至于不能与家人团圆这种事,只能放后了,只要家人们能过个好年,来年风调雨顺无灾无难,别的他不敢再奢求。
秦瑶点点头,示意钱账房开出库单子,然后又让刘琪把这批货都理出来。
“过两日白掌柜的人就会带车过来装货,咱们厂里第一批要交给福隆商行的一万只书箱订单也已经完成了吧?”
刘琪点点头,“昨日就已经做完了,没来得及送出去的货我都亲自带人点过,品质上没有问题才入的库。”
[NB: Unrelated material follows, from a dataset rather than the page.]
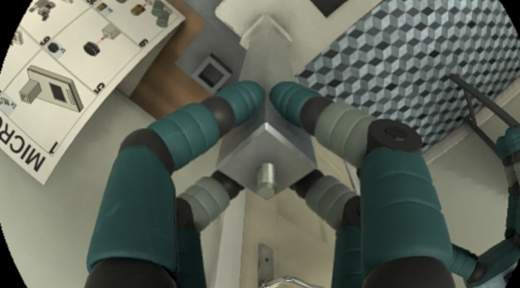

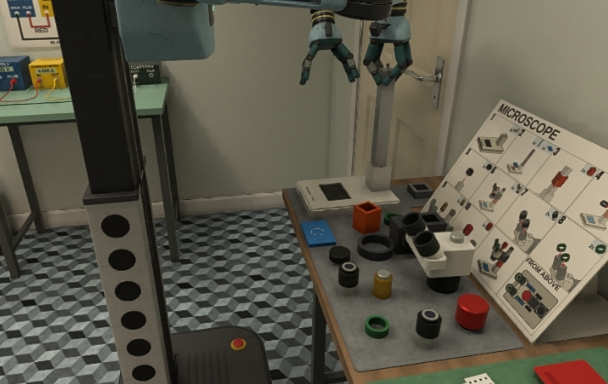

余下还有一些残次品,莫约一百来只,询问秦瑶如何处理。
这还真不好办,与福隆商行签署的协议上说了,合约期内,工厂不能私自出售书箱。
秦瑶说:“瑕疵不多的就看看咱们内部工人要不要,成本价处理,瑕疵多的,返料再次投入生产。”
刘琪应下,没想太多,秦瑶让怎么办就怎么办。
钱账房却微微皱了眉头,等到只剩下他和秦瑶两人时,才试探着说:
“秦总管,瑕疵品出给工人们,恐怕会有些麻烦。”
秦瑶停下脚步,询问他有什么麻烦,钱账房道:“有利可图之事,总会勾出一些利欲熏心之人,万一有工人低价拿了书箱,背地里私自再以低于市价卖出,恐怕会给厂里惹来麻烦。”
“还有.”钱账房犹豫的看了秦瑶一眼,见她神色如常,这才继续道:“恐怕还会使得瑕疵品增多。”